The Donnington Wood Canal was a 5.5-mile (8.9 km) private canal in East Shropshire, England, which ran from coal pits owned by Earl Gower at Donnington Wood to Pave Lane on the Wolverhampton to Newport Turnpike Road. It was completed in about 1767 and abandoned in 1904. The canal was part of a larger network of tub-boat canals, which were used for the transport of raw materials, particularly coal, limestone and ironstone, from the locations where they were mined to furnaces where the iron ore was processed. The canal was connected to the Wombridge Canal and the Shropshire Canal.

History[edit]

Lord Gower, the brother-in-law of the Duke of Bridgewater, who had pioneered the canal age with his Bridgewater Canal, was the owner of limestone quarries and coal mines in Shropshire. Recognising the potential of canals for the carriage of heavy goods, he formed the Earl Gower & Company in 1764, joining forces with two land agents, John and Thomas Gilbert. Together, they planned a private canal from Lord Gower's coal pits in Donnington Wood to the Wolverhampton to Newport Turnpike Road, (later the A41 road, but now bypassed), terminating at a wharf at Pave Lane, where the coal would be sold.[1] Construction started in February 1765, and 30 men were employed to carry out the work. Wages varied between 3.5 old pence (1.67p) and 1 shilling (5p) per day, and the 5.5 miles (8.9 km) of the main line of the canal were completed by late 1767,[2] with all construction finished by July 1768. There is some evidence that the mine was reached by navigable levels, which allowed the boats to reach the coal face.[3]

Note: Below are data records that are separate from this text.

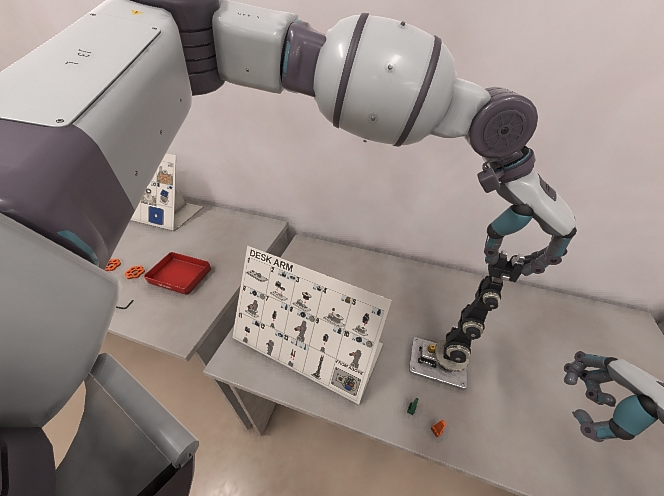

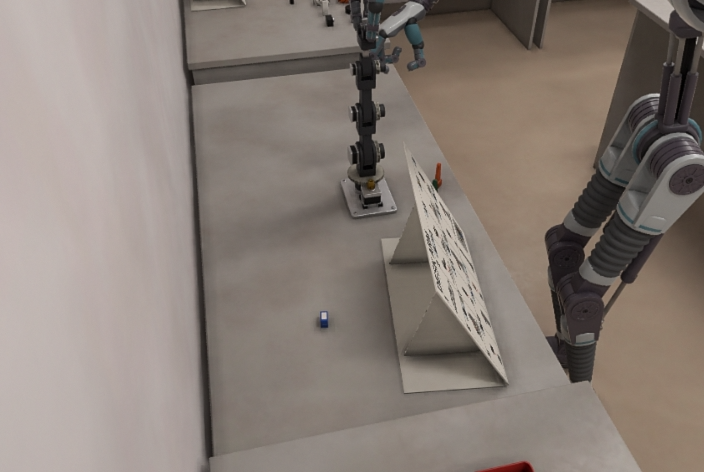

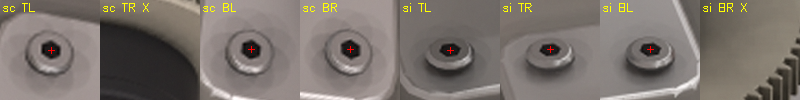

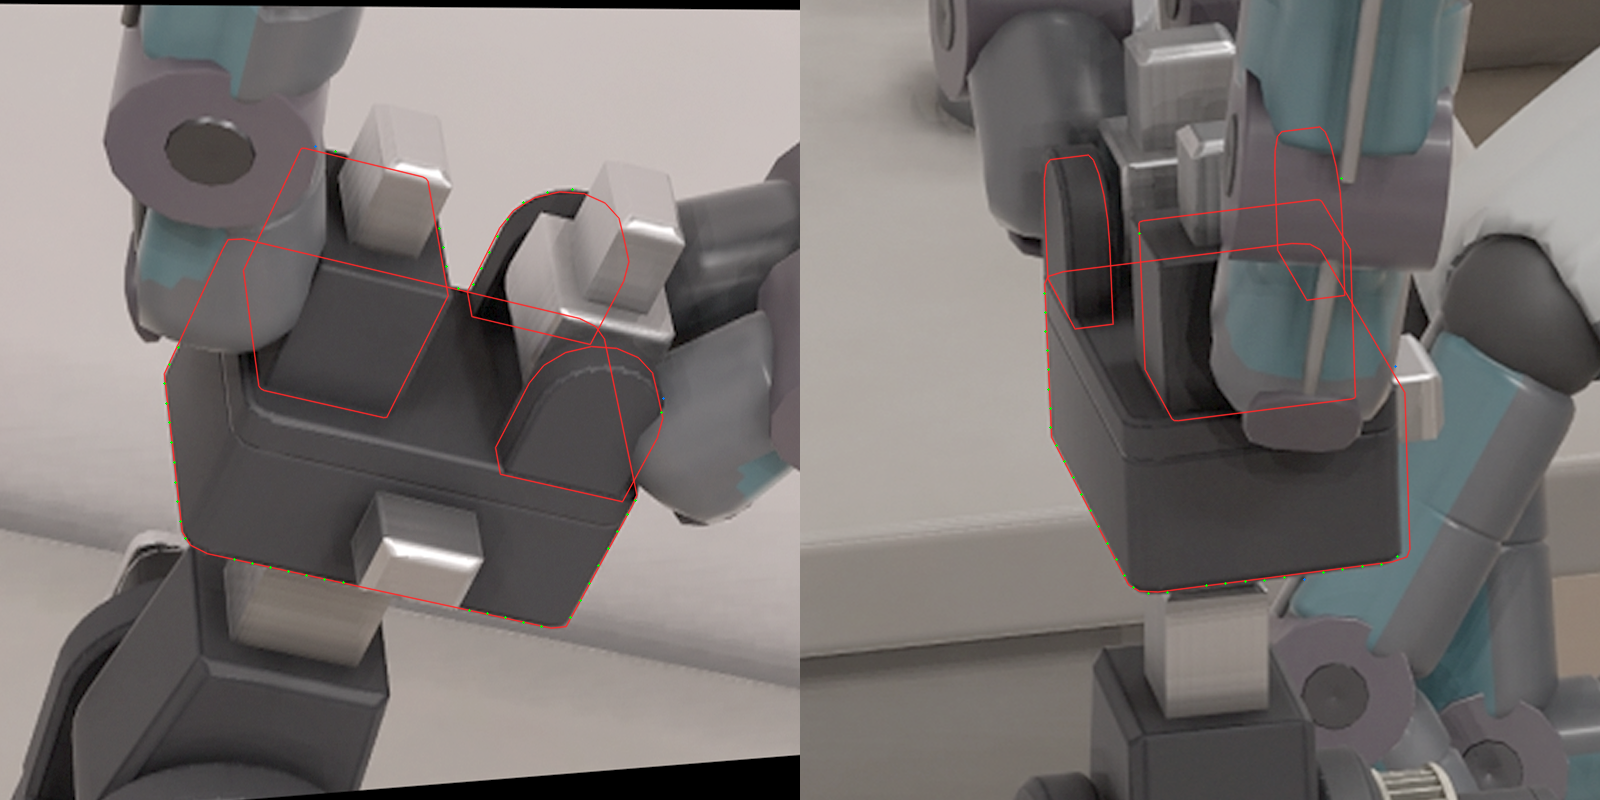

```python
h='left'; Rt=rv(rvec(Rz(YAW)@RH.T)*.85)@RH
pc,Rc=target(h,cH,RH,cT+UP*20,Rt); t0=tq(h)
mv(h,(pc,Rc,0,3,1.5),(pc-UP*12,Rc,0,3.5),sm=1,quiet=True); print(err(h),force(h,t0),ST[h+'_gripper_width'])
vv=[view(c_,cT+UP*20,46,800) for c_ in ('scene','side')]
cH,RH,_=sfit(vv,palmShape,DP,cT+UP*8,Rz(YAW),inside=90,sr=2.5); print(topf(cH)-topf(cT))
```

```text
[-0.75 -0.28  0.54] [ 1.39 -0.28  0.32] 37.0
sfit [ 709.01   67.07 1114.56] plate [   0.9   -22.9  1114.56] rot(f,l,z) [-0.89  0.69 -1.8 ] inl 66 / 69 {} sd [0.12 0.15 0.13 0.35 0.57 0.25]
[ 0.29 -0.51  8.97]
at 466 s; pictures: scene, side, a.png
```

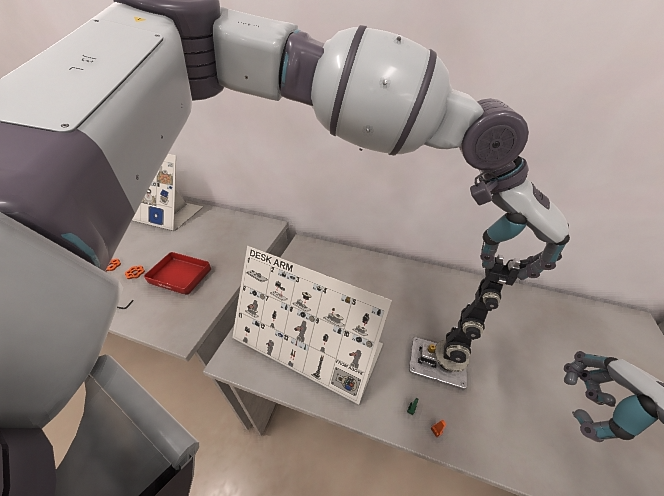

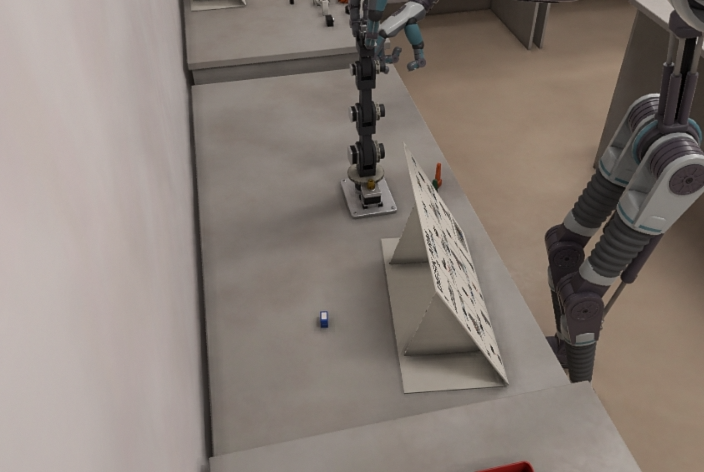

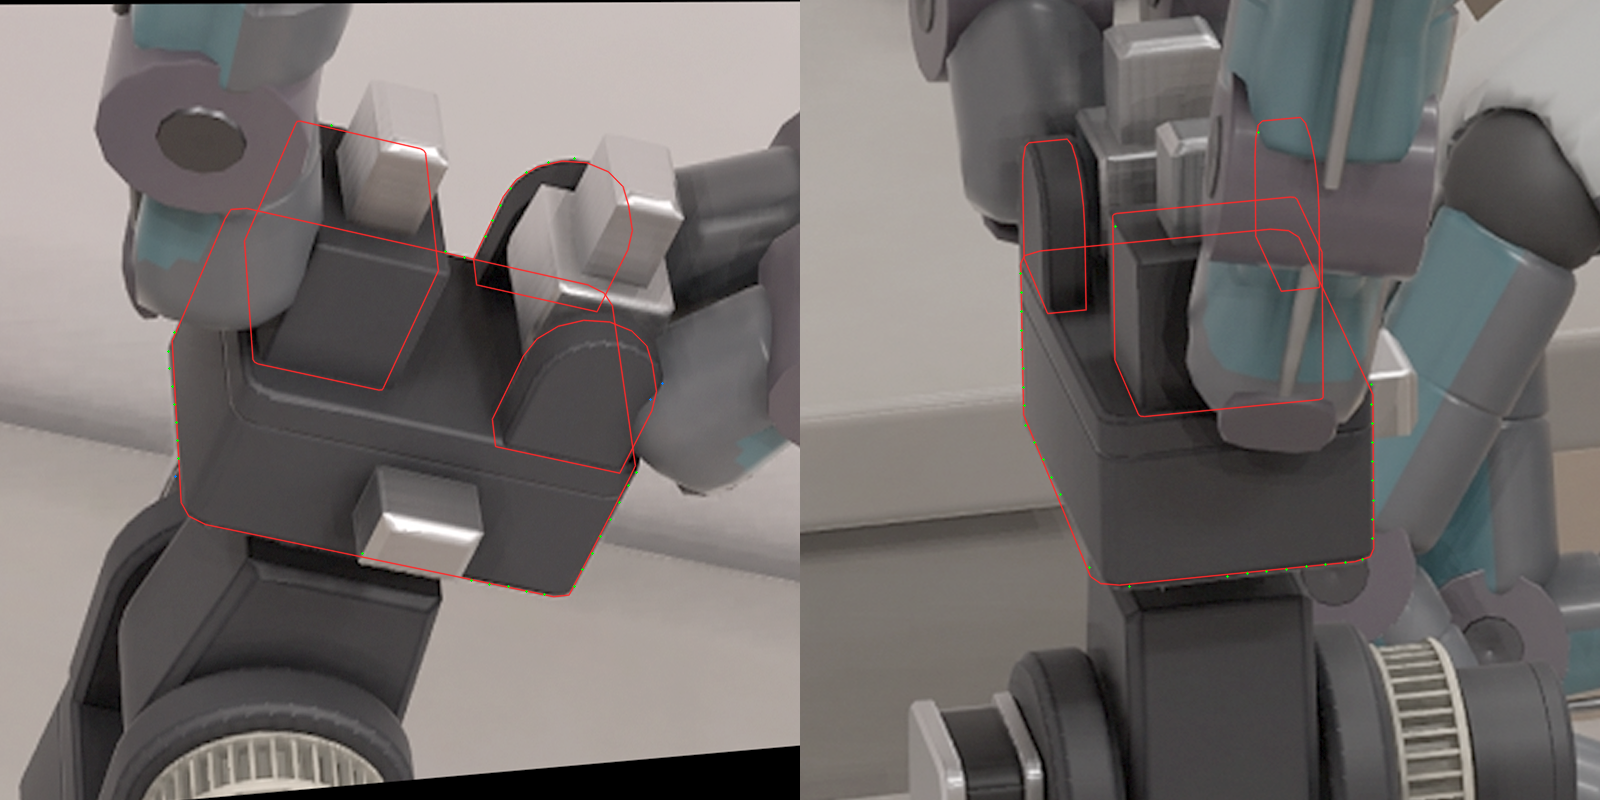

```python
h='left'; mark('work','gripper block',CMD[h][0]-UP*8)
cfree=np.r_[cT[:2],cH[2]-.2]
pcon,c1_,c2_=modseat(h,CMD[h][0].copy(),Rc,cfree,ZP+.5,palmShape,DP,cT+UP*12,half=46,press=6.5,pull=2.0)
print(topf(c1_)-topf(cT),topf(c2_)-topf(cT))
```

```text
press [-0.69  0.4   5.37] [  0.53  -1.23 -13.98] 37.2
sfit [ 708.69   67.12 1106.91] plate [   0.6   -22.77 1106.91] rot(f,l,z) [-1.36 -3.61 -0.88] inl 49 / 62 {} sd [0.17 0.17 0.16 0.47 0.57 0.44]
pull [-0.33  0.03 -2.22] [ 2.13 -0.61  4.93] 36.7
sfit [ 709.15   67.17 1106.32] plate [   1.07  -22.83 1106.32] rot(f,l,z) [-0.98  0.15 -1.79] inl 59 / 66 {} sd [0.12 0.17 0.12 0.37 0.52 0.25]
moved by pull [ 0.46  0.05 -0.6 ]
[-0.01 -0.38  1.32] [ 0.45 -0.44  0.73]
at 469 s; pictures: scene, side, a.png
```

Lord Gower became the first Marquis of Stafford in 1786. The office passed to his son, George Leveson-Gower in 1803, and he became the Duke of Sutherland in 1833. Because both men had controlling interests in the canal, it was sometimes known as the Marquis of Stafford's Canal or the Duke of Sutherland's Canal, rather than the Donnington Wood Canal.[4]

The limestone quarries at Lilleshall were served by the Lilleshall Branch, which met the main canal at Hugh's Bridge. At this point it was about 42.7 feet (13.0 m) lower, and so a tunnel was built into the hill, with vertical shafts up to the main line. A pulley system enabled coal to be sent down to the lower level, for use in the production of agricultural lime, and limestone to be raised up to the top level, for use in the production of iron.[3] This system had been replaced by an inclined plane by 1797,[5] which was 123 yards (112 m) long and powered by a steam engine.[6] The inclined plane was used to transfer tramway waggons loaded with cargo between the two levels, and was never used to carry boats.[7]

The Lilleshall Branch also ran to Pitchcroft limeworks, via a junction at Willmore Bridge. This section included two short arms, to other parts of the Lilleshall limeworks.[5] The Pitchcroft limeworks were 35 feet (11 m) lower than the junction, and so seven locks were constructed to reach them.[3] New furnaces were built at Donnington Wood in 1785, after which much of the limestone was transported to them, rather than transporting coal to Lilleshall. Connections to the Wombridge Canal were made in 1788, to the Shropshire Canal in 1790, both at Old Yard Junction, and in 1794, the Wombridge Canal became part of the Shrewsbury Canal. A new set of furnaces were built at Old Lodge, Donnington Wood in 1825, and a new arm was built to connect them to the main line of the canal.[5]

Steven's Water Engine Pit, c.1900 or c.1920, which supplied water to the canal until 1928, long after the mine had closed. One of the tub boats used on the canal can be seen in the foreground.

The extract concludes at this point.